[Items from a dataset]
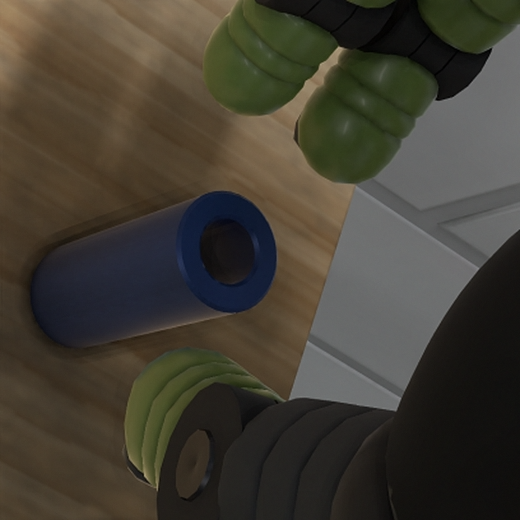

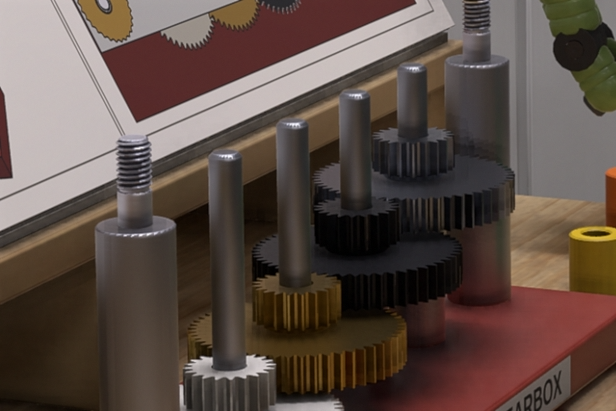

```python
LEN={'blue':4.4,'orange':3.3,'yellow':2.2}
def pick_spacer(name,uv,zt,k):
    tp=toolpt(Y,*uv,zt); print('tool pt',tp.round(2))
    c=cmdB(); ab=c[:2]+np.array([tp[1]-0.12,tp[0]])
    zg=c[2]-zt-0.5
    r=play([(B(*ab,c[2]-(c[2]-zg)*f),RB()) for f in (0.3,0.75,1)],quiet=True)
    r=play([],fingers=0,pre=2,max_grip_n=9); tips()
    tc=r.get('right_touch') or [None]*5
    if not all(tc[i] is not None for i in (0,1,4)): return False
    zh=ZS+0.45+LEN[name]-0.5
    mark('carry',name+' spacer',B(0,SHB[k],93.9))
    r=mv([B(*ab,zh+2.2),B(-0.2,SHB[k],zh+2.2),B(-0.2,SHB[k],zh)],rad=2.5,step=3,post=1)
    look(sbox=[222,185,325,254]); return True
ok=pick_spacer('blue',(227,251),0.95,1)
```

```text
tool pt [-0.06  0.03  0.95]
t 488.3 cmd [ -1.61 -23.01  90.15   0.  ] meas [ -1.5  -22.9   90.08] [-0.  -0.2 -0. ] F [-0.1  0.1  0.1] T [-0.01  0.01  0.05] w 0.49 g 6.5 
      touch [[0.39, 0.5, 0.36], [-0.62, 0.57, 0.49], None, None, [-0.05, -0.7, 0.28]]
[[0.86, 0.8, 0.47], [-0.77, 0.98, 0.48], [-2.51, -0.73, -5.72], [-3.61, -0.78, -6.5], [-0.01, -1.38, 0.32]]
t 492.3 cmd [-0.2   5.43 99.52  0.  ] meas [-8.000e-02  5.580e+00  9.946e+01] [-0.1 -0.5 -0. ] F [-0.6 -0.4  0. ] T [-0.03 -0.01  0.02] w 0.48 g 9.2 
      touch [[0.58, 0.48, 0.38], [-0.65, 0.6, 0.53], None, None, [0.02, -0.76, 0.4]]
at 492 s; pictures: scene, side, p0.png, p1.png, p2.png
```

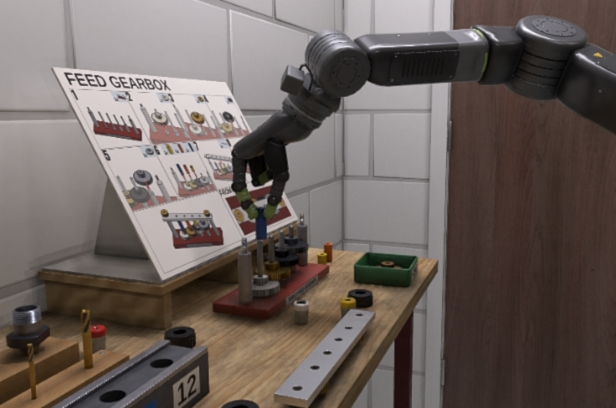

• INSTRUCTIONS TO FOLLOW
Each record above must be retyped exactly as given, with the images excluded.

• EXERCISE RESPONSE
```python
LEN={'blue':4.4,'orange':3.3,'yellow':2.2}
def pick_spacer(name,uv,zt,k):
    tp=toolpt(Y,*uv,zt); print('tool pt',tp.round(2))
    c=cmdB(); ab=c[:2]+np.array([tp[1]-0.12,tp[0]])
    zg=c[2]-zt-0.5
    r=play([(B(*ab,c[2]-(c[2]-zg)*f),RB()) for f in (0.3,0.75,1)],quiet=True)
    r=play([],fingers=0,pre=2,max_grip_n=9); tips()
    tc=r.get('right_touch') or [None]*5
    if not all(tc[i] is not None for i in (0,1,4)): return False
    zh=ZS+0.45+LEN[name]-0.5
    mark('carry',name+' spacer',B(0,SHB[k],93.9))
    r=mv([B(*ab,zh+2.2),B(-0.2,SHB[k],zh+2.2),B(-0.2,SHB[k],zh)],rad=2.5,step=3,post=1)
    look(sbox=[222,185,325,254]); return True
ok=pick_spacer('blue',(227,251),0.95,1)
```

```text
tool pt [-0.06  0.03  0.95]
t 488.3 cmd [ -1.61 -23.01  90.15   0.  ] meas [ -1.5  -22.9   90.08] [-0.  -0.2 -0. ] F [-0.1  0.1  0.1] T [-0.01  0.01  0.05] w 0.49 g 6.5 
      touch [[0.39, 0.5, 0.36], [-0.62, 0.57, 0.49], None, None, [-0.05, -0.7, 0.28]]
[[0.86, 0.8, 0.47], [-0.77, 0.98, 0.48], [-2.51, -0.73, -5.72], [-3.61, -0.78, -6.5], [-0.01, -1.38, 0.32]]
t 492.3 cmd [-0.2   5.43 99.52  0.  ] meas [-8.000e-02  5.580e+00  9.946e+01] [-0.1 -0.5 -0. ] F [-0.6 -0.4  0. ] T [-0.03 -0.01  0.02] w 0.48 g 9.2 
      touch [[0.58, 0.48, 0.38], [-0.65, 0.6, 0.53], None, None, [0.02, -0.76, 0.4]]
at 492 s; pictures: scene, side, p0.png, p1.png, p2.png
```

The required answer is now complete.